Der Bedarf an Psychotherapie für Kinder und Jugendliche lag im Jahr 2022 in Deutschland 60 Prozent über dem Niveau von jenen Daten vor der Pandemie, und bei den Erwachsenen vermeldet die Deutsche Psychotherapeuten-Vereinigung einen Wert von plus 40 Prozent. Auch in Österreich sind die Stationen für Jugend-Psychologie überlastet.

Der bekannte Psychologe Johannes Hepp (54) hat ein Buch über unsere Zeit mit Corona, unsere Belastung, und über den Homo Digitalis sowie über 21 Neurosen veröffentlicht.

Verlust von persönlichen Kontakten war für junge Menschen besonders hart

Hepp analysiert in seinem Buch die dunklen Seiten des Homo Digitalis, der Schweizer Tagesanzeiger zitiert ihn: “Wir erlebten mit der Pandemie ein Massenexperiment.
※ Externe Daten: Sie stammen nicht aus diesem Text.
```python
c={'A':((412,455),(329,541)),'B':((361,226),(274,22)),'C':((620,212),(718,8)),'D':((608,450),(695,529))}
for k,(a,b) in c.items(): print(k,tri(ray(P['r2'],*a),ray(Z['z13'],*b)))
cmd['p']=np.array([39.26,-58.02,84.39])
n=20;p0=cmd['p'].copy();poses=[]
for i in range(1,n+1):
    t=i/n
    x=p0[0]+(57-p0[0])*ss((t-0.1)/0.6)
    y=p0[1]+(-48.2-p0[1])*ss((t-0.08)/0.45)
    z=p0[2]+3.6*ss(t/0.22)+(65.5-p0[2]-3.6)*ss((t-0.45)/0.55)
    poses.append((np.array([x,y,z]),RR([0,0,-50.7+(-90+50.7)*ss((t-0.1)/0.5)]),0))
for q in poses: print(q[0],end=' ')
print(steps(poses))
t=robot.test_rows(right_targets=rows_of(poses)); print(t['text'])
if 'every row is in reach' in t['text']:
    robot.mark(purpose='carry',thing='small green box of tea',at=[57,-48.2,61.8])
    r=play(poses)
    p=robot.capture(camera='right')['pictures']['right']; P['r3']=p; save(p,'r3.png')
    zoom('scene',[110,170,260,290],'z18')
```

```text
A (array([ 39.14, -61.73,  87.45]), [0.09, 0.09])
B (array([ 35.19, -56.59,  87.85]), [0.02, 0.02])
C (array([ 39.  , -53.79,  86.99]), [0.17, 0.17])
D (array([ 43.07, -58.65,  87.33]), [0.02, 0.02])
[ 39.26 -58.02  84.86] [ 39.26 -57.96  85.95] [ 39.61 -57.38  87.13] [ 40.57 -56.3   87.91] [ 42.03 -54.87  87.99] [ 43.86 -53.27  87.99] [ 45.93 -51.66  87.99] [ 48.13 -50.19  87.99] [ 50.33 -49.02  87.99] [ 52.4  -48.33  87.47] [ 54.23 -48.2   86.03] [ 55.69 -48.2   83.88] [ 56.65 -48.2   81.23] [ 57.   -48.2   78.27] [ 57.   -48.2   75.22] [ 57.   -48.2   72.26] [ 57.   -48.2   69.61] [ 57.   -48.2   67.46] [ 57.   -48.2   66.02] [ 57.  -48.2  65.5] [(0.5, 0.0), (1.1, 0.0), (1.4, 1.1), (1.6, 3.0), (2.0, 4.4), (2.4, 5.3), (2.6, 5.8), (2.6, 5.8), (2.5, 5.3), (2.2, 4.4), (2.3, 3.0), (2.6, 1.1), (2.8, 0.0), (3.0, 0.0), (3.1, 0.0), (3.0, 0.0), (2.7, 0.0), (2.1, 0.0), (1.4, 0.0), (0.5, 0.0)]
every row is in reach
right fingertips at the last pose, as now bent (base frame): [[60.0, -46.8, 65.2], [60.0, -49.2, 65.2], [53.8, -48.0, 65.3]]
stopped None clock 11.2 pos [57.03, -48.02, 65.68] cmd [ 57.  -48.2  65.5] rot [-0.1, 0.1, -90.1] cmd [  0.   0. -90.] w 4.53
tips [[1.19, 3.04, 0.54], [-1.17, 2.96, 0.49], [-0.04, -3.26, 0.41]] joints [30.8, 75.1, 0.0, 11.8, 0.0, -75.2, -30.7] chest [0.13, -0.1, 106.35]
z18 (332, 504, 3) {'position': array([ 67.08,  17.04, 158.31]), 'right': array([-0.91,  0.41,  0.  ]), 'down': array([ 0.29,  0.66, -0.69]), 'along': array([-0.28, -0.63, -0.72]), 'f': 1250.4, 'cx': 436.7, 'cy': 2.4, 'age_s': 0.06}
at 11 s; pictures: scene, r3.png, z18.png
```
Es ist deutlich geworden, dass die Virtualisierung des Lebens unserer Psyche nicht bekommt.”

Der Verlust an tatsächlichen Kontakten, die Verlagerung von Erlebnissen und Erfahrungen in den digitalen Raum, sei für Kinder und Jugendliche besonders schädlich, da sie im Gegensatz zu Erwachsenen nicht auf einen großen Fundus real erlebter Ereignisse zurückgreifen könnten.

Und der Psychologe erklärt: “Der Entzug von sozialen Interaktionen, der Verlust von Begegnungen und Berührungen, wird in der Medizin und der Psychologie Hospitalismus genannt. Wenn Menschen etwa in Spitälern und Heimen vernachlässigt werden, können körperliche, emotionale und soziale Schäden entstehen. Mit der fortschreitenden Virtualisierung der Lebenswelt nehmen tatsächliche Begegnungen und Berührungen zwangsläufig ab – und damit seien ähnliche negative Folgen zu befürchten wie beim Hospitalismus.”

Johannes Hepp und sein Buch über den Homo Digitalis.

Massive psychische Belastung in der Gegenwart

“Jedes Jahr werden es mehr”, berichtet Hepp über die 21 Neurosen, die er auch in seinem Buch auflistet. Unter diesen destruktiven Obsessionen sind auch der Pornozwang und die Profilsucht. Dem Tagesanzeiger berichtete jetzt der Psychologe: “In der Praxis kämpfe ich als Therapeut gegen Abhängigkeiten, Süchte, Kontrollzwänge, Ängste, verzerrte Körperbilder oder sexuelle Frustrationen.” All das wären “Gegenwartsneurosen”, Störungen, letztlich eine “Überkompensation” der psychischen Belastung durch die Digitalwirtschaft.

Als Buch-Tipp: Johannes Hepp, Die Psyche des Homo Digitalis – 21 Neurosen, die uns im 21. Jahrhundert herausfordern. Wie wir unsere psychische Widerstandskraft stärken und heil durch den digitalen Dschungel finden. Kösel, 416 Seiten.